Ovid Loudspeaker

CLIENT:                      Audiosine Ltd, Unitec

PROJECT DATE:       2010

The companion piece of the Ovid Amplifier, this loudspeaker was submitted as my final undergraduate project.

Underlying the loudspeaker was the intention to really examine the loudspeaker in terms of materiality, and the ability to have each and every piece unique, while maintaining production manufacturability.  The result after intensive research was the decision to use slipcast porcelain as the cabinet material.  This required an empirical study on how to create a complex internal structure that broke up sound waves, while keeping the beautiful finish that porcelain is known for.
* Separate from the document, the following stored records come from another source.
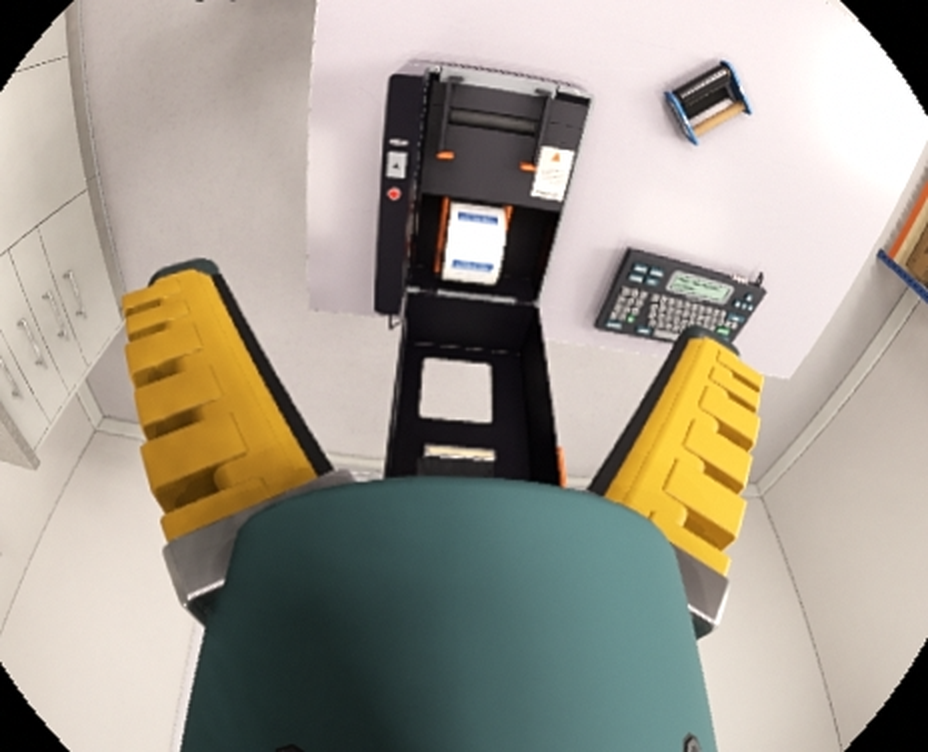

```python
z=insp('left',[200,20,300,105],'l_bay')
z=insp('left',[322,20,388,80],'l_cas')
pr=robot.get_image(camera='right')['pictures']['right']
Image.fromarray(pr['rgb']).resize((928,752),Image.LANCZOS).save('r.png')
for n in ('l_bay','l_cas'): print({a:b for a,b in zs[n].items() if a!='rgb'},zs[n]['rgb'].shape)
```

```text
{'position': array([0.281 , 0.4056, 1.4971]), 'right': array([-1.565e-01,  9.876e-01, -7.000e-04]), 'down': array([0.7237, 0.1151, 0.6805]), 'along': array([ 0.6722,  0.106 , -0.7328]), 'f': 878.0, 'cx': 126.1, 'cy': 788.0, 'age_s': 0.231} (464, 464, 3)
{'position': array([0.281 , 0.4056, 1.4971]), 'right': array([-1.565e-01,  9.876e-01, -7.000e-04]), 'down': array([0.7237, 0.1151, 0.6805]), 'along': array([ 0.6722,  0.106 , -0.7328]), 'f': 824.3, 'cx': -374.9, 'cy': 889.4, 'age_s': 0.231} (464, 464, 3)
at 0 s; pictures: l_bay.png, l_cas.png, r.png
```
Making about 50 test pieces lead to using a proprietary paper/clay mix, and using a specific sponge used in yachting furniture within the loudspeaker.  When fired to 1170 degrees, the sponge disappears, leaving an extremely complex solid structure that damps the loudspeaker very well – avoiding the ringing that porcelain is known for.

The Ogura building in Shinjuku, Tokyo inspired the physical form.  The form rises from the floor – hiding the bass driver- much as this building does.  The ribs solve several issues: they visually anchor the form to the floor and allow airflow for the base driver.  Most importantly they support the form as it is fired in the kiln – as porcelain requires a very high firing temperature for the clay to turn vitreous, the very tall piece becomes plastic.  By using the ribs, the structure maintains the desired form throughout the firing sequence.